Shutdown in Assam against Citizenship Bill, protesters disrupt road, rail traffic

Protesters burnt tyres on roads, disrupted of vehicular movement and rail traffic at several places in the state as a 12-hour shutdown called by 46 indigenous groups in Assam against the proposed Citizenship (Amendment) Bill, 2016 began Tuesday morning.

The shutdown, backed by the opposition Congress and the BJP’s ally the Asom Gana Parishad (AGP), has been called from 5 in the morning till 5 pm. Essential services have been kept outside its purview.

The bill proposes to grant citizenship to religious minorities from Bangladesh, Pakistan and Afghanistan. Assam’s indigenous groups oppose the bill as they feel it will marginalize them by encouraging more migrations of Hindus from Bangladesh.

“We have been forced to call for the shutdown as we have no other alternative left to protect rights of the indigenous Assamese. We want to warn the Centre to desist from tabling the bill in Parliament,” said Akhil Gogoi of Krishak Mukti Sangram Samiti (KMSS).

Opposing the shutdown, Assam’s BJP-led coalition government has ordered all state employees to attend offices and threatened traders and business establishments of revoking their licenses if they downed shutters. The government also promised adequate security arrangements.

But despite assurances of safety and threats of revoking their trade licenses, shops and business establishments at most places remained shut.

Members from organizations like KMSS and Asom Jatiyatabadi Yuva Chatra Parishad (AJYCP), both supporting the shutdown, burnt tyres at several places in Guwahati since early morning to stop vehicles from plying.

Similar incidents were reported across the length of the state from Nalbari, Sibsagar, Jagiroad, Goalpara, Mangaldoi, Tezpur, Jorhat and Golaghat.
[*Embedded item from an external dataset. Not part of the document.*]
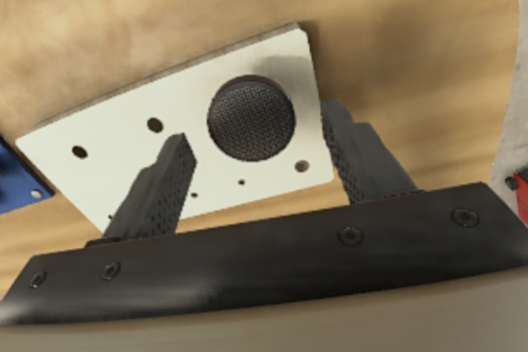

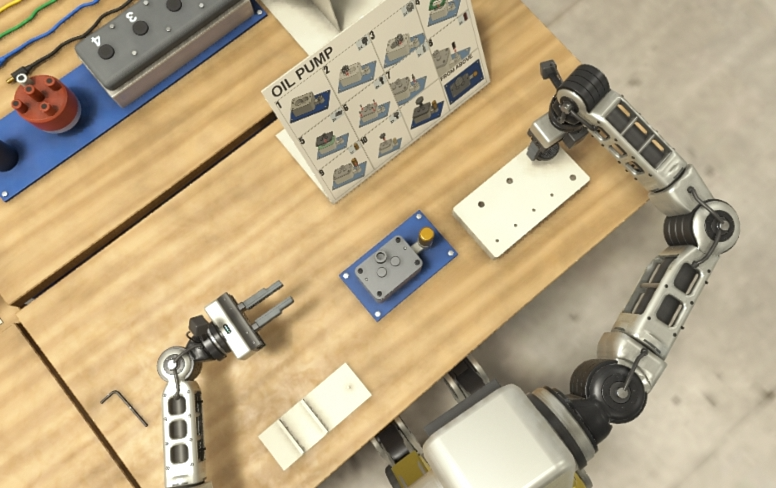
In Golaghat, supporters of the bandh vandalized a bus carrying passengers while trains were disrupted at Kaliabor and Amguri.

Police have arrested nearly 100 protesters from several places.

Tuesday’s shutdown coincides with a joint parliamentary committee (JPC)’s meeting over the citizenship bill ahead of its expected tabling during Parliament’s winter session in December.

The opposition Congress has supported the shutdown along with the United Liberation Front of Assam (ULFA)’s pro-talks faction (which has already given up arms and are in talks with the government).

“We support the shutdown as the Congress also believes the proposed bill should be scrapped,” said Congress’s Assam unit president Ripun Bora.

The Asom Gana Parishad (AGP), which is part of Assam’s ruling coalition, has also opposed the bill and is holding a separate programe in Guwahati on Tuesday.

“The bill violates tenets of the Assam Accord of 1985 that sought to protect rights of indigenous Assamese. We will quit from the government if it goes ahead with enacting the bill,” said AGP president Atul Bora.

Clause 6 of Assam Accord provides that constitutional, legislative and administrative safeguards shall be provided to protect, preserve and promote the cultural, social, linguistic identity and heritage of Assamese people. Indigenous groups feel the Bill will violate this clause.

The BJP’s state unit chief Ranjit Dass called the shutdown “politically motivated, against the state and its people and misleading”. In a statement, Dass asked people not to support it.